Comparing the market size for consumer electronic and electric bus batteries, electric bus batteries are expected to take over around 2019-2020.
According to research firm IDTechEx, electric bus sales will be a ‘game changer’ for the global battery market, given that worldwide sales of these buses are growing at a rate of 20% a year.
The increasing demand from the consumer electronics sector by 2019 will make it the largest single segment of the global battery market. This sector of global battery market could alter the entire value chain for battery production from material suppliers, battery manufacturers and original equipment manufacturers.
The batteries required by electric buses range widely – 4kWh for fast-charging buses to 300kWh for slow-charging models. With rapid growth, the e-bus battery market could reach $30 billion by 2026.
Majority of the world’s electric buses as well as three-quarters of batteries – Lithium iron phosphate (LFP) being the most common, are produced in China. Nickel manganese cobalt (NMC) batteries are largely produced outside China.

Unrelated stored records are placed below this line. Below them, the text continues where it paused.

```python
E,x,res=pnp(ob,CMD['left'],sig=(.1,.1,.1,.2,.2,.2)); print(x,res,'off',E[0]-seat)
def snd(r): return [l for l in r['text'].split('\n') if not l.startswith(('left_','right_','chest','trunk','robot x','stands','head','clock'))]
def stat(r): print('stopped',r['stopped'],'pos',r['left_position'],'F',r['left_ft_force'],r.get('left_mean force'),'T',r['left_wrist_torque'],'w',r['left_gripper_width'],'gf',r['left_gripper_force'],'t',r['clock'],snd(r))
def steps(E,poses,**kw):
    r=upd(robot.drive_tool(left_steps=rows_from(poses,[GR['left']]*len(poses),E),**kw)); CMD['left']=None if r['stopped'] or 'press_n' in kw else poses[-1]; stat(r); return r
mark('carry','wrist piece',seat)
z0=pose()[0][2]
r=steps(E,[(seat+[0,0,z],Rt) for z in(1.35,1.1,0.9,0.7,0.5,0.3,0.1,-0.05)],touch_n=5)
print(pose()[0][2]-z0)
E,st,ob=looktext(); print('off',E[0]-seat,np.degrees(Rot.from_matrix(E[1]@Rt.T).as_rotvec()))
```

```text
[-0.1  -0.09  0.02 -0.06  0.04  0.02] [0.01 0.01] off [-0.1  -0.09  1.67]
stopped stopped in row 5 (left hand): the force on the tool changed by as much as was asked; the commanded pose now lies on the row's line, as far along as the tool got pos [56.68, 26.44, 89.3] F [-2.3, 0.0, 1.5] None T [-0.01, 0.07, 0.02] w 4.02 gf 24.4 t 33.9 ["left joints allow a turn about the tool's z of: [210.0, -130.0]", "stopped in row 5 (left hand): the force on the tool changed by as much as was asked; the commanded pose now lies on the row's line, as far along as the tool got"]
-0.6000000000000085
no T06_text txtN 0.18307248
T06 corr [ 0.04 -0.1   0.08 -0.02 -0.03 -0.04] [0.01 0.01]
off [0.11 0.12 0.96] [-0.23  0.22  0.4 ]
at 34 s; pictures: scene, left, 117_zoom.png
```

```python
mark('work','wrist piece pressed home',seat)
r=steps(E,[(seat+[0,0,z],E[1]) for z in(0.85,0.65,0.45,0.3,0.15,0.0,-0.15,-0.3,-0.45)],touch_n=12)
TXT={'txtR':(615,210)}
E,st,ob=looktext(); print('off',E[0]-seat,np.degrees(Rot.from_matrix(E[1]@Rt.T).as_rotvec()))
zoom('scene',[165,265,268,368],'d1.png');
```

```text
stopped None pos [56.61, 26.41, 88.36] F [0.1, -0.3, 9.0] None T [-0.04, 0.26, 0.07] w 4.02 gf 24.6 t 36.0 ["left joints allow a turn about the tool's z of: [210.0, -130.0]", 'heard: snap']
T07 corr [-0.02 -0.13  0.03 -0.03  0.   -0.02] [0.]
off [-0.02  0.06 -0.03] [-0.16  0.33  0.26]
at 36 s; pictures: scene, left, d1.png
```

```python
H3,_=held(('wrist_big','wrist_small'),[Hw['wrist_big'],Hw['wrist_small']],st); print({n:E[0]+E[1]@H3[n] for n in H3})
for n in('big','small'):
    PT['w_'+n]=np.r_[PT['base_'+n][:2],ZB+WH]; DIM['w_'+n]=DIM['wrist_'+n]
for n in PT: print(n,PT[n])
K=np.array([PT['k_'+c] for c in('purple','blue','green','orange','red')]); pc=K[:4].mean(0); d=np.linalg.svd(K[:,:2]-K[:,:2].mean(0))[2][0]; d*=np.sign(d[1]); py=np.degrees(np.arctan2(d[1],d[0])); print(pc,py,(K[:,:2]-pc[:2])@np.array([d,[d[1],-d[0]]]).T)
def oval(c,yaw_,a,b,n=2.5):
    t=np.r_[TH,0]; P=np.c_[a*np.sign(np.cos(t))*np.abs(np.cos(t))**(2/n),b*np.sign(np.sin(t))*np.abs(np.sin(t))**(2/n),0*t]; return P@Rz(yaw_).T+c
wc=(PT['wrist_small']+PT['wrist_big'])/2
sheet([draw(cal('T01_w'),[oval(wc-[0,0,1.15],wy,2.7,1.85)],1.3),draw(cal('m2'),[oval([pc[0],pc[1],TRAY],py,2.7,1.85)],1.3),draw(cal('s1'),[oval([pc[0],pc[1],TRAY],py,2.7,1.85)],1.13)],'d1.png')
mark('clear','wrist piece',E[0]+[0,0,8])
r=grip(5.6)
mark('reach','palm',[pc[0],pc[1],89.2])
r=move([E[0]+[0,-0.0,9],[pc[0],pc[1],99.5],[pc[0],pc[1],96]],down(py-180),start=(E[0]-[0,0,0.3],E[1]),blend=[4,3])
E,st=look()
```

According to the report, the country is attempting to stay on top of the battery market by keeping the whole supply chain of electric vehicles and batteries within its borders.
The report also states that if recent Chinese government policy intervention in favor of LFPs is rigorously applied, market dynamics will largely lean towards the technology.
The electric car market uses a mix of different battery chemistries; although in contrast, 80% of the battery market is comprises of LFP.
Buses need larger batteries, meaning that LFPs are safer than NMC lithium-ion technologies. IDTechEx guesses that by 2025, safety will improve and non-LFP battery technology could account for almost half the market.